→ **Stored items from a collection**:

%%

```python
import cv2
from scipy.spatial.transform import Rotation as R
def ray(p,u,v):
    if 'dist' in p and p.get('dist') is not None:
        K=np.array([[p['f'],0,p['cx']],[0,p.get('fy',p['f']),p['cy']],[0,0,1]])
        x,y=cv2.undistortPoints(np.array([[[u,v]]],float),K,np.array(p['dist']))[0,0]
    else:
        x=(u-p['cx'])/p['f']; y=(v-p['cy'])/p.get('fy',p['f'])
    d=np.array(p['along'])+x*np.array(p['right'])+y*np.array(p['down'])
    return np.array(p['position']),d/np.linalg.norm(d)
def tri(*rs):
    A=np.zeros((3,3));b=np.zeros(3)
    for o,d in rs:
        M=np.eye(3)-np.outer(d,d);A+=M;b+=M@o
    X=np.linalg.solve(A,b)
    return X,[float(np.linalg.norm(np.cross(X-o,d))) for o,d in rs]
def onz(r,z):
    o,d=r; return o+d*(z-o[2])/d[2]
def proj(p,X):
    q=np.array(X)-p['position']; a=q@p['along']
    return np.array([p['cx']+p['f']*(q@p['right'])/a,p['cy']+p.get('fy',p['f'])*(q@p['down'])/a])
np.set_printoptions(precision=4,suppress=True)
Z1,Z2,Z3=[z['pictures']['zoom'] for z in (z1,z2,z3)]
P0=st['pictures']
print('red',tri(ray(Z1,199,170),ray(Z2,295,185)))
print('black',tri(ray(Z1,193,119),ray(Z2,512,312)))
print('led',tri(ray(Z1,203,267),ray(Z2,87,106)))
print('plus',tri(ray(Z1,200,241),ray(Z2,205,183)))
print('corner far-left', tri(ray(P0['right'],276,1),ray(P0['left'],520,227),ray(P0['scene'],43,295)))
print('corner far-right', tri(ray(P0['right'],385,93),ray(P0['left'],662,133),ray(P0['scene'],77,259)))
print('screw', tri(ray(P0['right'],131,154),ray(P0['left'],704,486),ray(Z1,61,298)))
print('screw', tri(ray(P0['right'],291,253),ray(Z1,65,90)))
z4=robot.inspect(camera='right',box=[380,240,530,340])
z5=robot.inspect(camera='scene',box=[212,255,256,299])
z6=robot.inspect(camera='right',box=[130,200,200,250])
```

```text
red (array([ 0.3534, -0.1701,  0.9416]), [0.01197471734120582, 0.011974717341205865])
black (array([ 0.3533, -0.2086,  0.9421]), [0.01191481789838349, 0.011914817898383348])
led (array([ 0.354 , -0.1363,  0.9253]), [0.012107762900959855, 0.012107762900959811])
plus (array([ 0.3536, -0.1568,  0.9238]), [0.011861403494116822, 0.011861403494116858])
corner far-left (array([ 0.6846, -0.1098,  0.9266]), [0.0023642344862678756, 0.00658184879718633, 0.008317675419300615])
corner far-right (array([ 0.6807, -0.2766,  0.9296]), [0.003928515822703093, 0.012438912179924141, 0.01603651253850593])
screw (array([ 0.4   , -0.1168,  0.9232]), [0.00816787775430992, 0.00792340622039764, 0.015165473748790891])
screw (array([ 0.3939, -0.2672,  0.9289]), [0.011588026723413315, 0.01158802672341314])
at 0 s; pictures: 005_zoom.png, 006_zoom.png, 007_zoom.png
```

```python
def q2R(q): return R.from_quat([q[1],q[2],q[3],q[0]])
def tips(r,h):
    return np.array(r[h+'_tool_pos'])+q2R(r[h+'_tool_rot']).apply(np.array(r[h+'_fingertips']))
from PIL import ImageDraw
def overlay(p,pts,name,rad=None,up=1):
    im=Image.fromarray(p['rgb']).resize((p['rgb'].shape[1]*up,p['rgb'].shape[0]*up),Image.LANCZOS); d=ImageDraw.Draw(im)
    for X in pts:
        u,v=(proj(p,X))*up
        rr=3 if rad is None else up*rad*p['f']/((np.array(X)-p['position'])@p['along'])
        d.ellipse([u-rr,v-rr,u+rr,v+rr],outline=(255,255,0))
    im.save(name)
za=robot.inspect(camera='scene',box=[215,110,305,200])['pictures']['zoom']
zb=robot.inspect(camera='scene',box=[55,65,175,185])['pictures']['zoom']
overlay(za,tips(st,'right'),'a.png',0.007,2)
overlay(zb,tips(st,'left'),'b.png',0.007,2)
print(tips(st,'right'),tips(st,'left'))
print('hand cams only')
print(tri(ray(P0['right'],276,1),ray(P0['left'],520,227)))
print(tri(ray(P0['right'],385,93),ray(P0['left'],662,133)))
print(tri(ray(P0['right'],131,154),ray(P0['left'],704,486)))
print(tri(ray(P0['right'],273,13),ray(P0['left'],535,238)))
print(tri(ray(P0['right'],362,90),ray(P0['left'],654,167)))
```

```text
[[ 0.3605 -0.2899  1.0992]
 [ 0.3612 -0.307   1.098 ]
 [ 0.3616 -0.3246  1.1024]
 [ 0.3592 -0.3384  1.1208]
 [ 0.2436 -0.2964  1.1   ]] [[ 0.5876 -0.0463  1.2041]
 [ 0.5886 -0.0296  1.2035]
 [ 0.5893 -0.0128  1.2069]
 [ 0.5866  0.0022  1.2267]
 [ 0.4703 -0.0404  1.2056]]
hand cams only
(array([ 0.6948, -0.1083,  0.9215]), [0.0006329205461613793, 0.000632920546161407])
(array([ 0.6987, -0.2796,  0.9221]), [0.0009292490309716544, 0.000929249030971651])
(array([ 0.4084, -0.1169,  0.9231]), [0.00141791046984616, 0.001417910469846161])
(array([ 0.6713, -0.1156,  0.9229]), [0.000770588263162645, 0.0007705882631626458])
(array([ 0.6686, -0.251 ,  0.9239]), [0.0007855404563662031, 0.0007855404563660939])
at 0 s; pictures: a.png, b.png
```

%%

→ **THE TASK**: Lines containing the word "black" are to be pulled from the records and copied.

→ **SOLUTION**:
print('black',tri(ray(Z1,193,119),ray(Z2,512,312)))
black (array([ 0.3533, -0.2086,  0.9421]), [0.01191481789838349, 0.011914817898383348])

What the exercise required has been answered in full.